We put Tweets, infographics, and Web resources in the book. I tried to give it as much of a multimedia feel as I could in this old model. My hope was also to help AAP move into the realities that were there. I was lucky that the Academy was already set up with consumer-facing publishing, and I am thankful to be able to continue my partnership with them as a spokesperson for them, and learning from them how to help the public get the information that they need. It's unique in the pediatrics sphere in that way.

Digitalizing Health Education

Dr Topol: Can you tell us anything about the innovation center that you are running as director? What are you cooking up there?

Dr Swanson: I run a very small team. We take what we have learned from social tools and media to build new tools for physicians and patients. I built my first technology which I call "Virtual Handshake." It's a platform that allows patients and families to learn and get curated health information about a disease or condition even before they come in for an appointment. For example, they call to make an appointment after they have been referred, for example, for an inguinal hernia. The surgeons who take care of patients for inguinal hernia evaluation have created videos, PDFs, links, and content. We deliver a personalized message to the mom who calls for an appointment. We have videos of the things that we would teach during the visit that we want patients and families to know ahead of time, right next to a map or a text reminder in a HIPAA-compliant encrypted space.

My hope is to get more funding and have a workforce of project managers, and scale it up so that families and patients have communities, places to set agendas, and a way to communicate before they see us and afterwards. It is a way that I can live in that responsibility that we all feel in healthcare, which is about caring about patients before we see them. And we are certainly thinking and caring about them when we are not with them. We just don't have a lot of tools right now that can connect us in meaningful ways.

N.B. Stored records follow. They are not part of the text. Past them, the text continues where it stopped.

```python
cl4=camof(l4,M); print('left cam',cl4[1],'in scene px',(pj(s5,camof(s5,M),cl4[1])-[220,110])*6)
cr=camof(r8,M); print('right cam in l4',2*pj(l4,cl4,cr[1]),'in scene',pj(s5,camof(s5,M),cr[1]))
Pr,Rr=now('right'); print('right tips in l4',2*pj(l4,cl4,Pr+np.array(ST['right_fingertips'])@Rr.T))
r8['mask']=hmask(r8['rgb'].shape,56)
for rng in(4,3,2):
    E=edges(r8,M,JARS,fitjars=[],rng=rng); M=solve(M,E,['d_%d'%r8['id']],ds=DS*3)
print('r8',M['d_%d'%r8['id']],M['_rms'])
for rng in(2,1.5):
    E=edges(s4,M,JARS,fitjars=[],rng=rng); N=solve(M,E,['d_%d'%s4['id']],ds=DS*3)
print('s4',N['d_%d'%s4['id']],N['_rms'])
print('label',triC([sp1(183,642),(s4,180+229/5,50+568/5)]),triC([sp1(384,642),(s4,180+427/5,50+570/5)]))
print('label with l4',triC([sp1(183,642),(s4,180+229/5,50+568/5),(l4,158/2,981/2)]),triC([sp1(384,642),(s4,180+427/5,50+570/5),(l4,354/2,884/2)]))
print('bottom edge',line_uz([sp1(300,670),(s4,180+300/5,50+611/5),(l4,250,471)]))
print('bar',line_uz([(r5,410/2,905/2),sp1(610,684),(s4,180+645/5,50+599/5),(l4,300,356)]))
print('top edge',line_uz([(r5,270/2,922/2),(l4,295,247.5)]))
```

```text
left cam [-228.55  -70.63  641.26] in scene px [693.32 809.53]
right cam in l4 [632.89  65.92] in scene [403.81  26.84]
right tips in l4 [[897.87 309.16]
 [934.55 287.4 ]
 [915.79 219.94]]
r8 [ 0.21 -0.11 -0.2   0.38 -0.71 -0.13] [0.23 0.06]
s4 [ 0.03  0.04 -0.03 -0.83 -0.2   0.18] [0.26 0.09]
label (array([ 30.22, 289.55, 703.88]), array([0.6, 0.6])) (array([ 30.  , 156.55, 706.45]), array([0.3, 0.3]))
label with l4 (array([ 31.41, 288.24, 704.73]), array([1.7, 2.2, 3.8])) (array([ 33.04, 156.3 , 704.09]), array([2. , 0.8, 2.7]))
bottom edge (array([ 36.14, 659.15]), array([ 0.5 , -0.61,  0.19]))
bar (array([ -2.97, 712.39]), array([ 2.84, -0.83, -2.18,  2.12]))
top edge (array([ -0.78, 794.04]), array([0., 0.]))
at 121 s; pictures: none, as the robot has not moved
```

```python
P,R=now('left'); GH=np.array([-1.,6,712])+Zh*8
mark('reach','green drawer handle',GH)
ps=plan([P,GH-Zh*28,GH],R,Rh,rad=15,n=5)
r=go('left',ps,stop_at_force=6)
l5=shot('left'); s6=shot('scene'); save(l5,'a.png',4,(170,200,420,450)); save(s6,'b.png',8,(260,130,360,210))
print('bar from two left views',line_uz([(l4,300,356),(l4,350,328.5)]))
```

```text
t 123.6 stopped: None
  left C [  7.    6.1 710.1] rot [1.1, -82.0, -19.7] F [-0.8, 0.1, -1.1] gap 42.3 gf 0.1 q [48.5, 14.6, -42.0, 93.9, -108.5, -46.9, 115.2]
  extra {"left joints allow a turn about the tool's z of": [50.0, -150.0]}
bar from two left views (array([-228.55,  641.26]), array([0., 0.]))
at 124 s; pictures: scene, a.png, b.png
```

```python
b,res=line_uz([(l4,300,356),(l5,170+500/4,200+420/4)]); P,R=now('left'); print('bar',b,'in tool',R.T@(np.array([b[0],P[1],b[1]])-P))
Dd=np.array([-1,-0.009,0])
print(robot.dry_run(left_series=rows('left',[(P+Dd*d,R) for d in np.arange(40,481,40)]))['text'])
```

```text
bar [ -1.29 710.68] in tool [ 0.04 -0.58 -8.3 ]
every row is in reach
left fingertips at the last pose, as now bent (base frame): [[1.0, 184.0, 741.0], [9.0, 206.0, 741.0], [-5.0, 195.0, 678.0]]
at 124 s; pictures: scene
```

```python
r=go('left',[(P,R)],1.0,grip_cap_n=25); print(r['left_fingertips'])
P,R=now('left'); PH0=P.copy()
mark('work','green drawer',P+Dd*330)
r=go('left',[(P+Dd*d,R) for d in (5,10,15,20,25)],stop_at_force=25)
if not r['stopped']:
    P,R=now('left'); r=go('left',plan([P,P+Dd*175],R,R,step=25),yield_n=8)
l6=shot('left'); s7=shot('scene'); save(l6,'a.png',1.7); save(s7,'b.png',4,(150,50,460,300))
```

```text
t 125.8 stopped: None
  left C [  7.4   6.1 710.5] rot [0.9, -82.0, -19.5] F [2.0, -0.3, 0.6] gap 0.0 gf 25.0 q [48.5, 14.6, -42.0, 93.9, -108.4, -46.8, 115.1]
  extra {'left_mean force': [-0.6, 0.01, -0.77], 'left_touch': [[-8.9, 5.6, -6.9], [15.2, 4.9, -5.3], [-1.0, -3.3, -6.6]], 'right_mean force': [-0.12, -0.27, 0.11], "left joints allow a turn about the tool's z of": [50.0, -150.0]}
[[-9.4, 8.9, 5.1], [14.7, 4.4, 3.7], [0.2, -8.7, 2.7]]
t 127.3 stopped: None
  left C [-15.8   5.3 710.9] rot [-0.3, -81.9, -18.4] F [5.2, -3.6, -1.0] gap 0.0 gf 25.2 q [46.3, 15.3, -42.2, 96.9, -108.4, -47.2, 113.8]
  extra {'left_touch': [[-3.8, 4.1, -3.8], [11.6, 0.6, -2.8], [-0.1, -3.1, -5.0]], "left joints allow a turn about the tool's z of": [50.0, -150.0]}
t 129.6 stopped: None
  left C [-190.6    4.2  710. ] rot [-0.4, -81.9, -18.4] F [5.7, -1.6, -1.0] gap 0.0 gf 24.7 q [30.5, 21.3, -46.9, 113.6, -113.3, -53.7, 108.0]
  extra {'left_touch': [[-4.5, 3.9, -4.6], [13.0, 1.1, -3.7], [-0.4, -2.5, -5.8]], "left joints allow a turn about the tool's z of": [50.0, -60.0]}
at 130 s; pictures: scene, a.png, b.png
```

Dr Topol: That's terrific. You are doing an awful lot. Let me just say, Wendy Sue, AKA Seattle Mama Doc, that as I have gotten to know you through Twitter, congratulations to you and your colleagues at Seattle Children's for all that you have already accomplished. You have created a model on how you can not only provide such great patient care but also have an impact at a much bigger level through the tools that we have today that were not available in any significant way 5 or 7 years ago. We wish you continued success. I appreciate your willingness to do this interview. You certainly fulfill the descriptor of being one of the most interesting people in medicine. Thank you very much.